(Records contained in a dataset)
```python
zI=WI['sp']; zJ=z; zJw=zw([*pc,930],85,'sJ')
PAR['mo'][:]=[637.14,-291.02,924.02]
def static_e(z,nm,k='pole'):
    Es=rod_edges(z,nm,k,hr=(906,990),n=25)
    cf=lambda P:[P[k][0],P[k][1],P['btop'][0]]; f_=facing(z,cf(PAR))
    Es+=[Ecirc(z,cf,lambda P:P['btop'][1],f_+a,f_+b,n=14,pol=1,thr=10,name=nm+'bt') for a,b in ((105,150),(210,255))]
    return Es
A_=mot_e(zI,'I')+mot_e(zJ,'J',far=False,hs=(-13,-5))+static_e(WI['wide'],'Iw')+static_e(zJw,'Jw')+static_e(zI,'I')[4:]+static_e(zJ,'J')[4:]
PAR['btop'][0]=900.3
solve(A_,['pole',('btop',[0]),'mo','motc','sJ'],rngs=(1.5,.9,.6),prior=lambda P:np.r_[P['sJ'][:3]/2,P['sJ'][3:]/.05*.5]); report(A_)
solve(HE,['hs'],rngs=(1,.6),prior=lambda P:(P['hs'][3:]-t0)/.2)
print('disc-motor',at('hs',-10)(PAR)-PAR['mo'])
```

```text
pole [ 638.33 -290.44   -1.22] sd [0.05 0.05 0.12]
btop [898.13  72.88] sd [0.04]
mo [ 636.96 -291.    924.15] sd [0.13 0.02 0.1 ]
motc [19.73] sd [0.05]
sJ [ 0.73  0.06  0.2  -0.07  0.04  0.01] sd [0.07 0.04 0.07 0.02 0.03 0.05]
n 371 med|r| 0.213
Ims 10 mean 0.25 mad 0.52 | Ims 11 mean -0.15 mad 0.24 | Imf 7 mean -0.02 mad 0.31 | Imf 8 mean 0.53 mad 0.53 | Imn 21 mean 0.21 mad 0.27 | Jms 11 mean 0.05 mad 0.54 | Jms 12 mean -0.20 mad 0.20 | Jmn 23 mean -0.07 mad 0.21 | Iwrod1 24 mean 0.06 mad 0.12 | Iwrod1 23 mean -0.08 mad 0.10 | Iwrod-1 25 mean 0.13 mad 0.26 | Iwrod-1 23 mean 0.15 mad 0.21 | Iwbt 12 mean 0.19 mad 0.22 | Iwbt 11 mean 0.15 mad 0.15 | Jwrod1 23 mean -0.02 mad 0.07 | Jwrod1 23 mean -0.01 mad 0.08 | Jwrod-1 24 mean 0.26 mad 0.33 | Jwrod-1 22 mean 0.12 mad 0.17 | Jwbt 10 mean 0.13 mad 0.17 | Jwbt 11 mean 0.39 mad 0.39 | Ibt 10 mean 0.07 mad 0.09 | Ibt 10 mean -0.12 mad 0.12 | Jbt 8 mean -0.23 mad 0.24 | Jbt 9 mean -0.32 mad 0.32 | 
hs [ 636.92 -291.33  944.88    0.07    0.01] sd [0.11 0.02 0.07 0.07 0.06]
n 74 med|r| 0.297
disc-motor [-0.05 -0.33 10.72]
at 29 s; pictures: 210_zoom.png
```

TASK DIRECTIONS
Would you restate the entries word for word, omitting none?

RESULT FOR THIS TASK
```python
zI=WI['sp']; zJ=z; zJw=zw([*pc,930],85,'sJ')
PAR['mo'][:]=[637.14,-291.02,924.02]
def static_e(z,nm,k='pole'):
    Es=rod_edges(z,nm,k,hr=(906,990),n=25)
    cf=lambda P:[P[k][0],P[k][1],P['btop'][0]]; f_=facing(z,cf(PAR))
    Es+=[Ecirc(z,cf,lambda P:P['btop'][1],f_+a,f_+b,n=14,pol=1,thr=10,name=nm+'bt') for a,b in ((105,150),(210,255))]
    return Es
A_=mot_e(zI,'I')+mot_e(zJ,'J',far=False,hs=(-13,-5))+static_e(WI['wide'],'Iw')+static_e(zJw,'Jw')+static_e(zI,'I')[4:]+static_e(zJ,'J')[4:]
PAR['btop'][0]=900.3
solve(A_,['pole',('btop',[0]),'mo','motc','sJ'],rngs=(1.5,.9,.6),prior=lambda P:np.r_[P['sJ'][:3]/2,P['sJ'][3:]/.05*.5]); report(A_)
solve(HE,['hs'],rngs=(1,.6),prior=lambda P:(P['hs'][3:]-t0)/.2)
print('disc-motor',at('hs',-10)(PAR)-PAR['mo'])
```

```text
pole [ 638.33 -290.44   -1.22] sd [0.05 0.05 0.12]
btop [898.13  72.88] sd [0.04]
mo [ 636.96 -291.    924.15] sd [0.13 0.02 0.1 ]
motc [19.73] sd [0.05]
sJ [ 0.73  0.06  0.2  -0.07  0.04  0.01] sd [0.07 0.04 0.07 0.02 0.03 0.05]
n 371 med|r| 0.213
Ims 10 mean 0.25 mad 0.52 | Ims 11 mean -0.15 mad 0.24 | Imf 7 mean -0.02 mad 0.31 | Imf 8 mean 0.53 mad 0.53 | Imn 21 mean 0.21 mad 0.27 | Jms 11 mean 0.05 mad 0.54 | Jms 12 mean -0.20 mad 0.20 | Jmn 23 mean -0.07 mad 0.21 | Iwrod1 24 mean 0.06 mad 0.12 | Iwrod1 23 mean -0.08 mad 0.10 | Iwrod-1 25 mean 0.13 mad 0.26 | Iwrod-1 23 mean 0.15 mad 0.21 | Iwbt 12 mean 0.19 mad 0.22 | Iwbt 11 mean 0.15 mad 0.15 | Jwrod1 23 mean -0.02 mad 0.07 | Jwrod1 23 mean -0.01 mad 0.08 | Jwrod-1 24 mean 0.26 mad 0.33 | Jwrod-1 22 mean 0.12 mad 0.17 | Jwbt 10 mean 0.13 mad 0.17 | Jwbt 11 mean 0.39 mad 0.39 | Ibt 10 mean 0.07 mad 0.09 | Ibt 10 mean -0.12 mad 0.12 | Jbt 8 mean -0.23 mad 0.24 | Jbt 9 mean -0.32 mad 0.32 | 
hs [ 636.92 -291.33  944.88    0.07    0.01] sd [0.11 0.02 0.07 0.07 0.06]
n 74 med|r| 0.297
disc-motor [-0.05 -0.33 10.72]
at 29 s; pictures: 210_zoom.png
```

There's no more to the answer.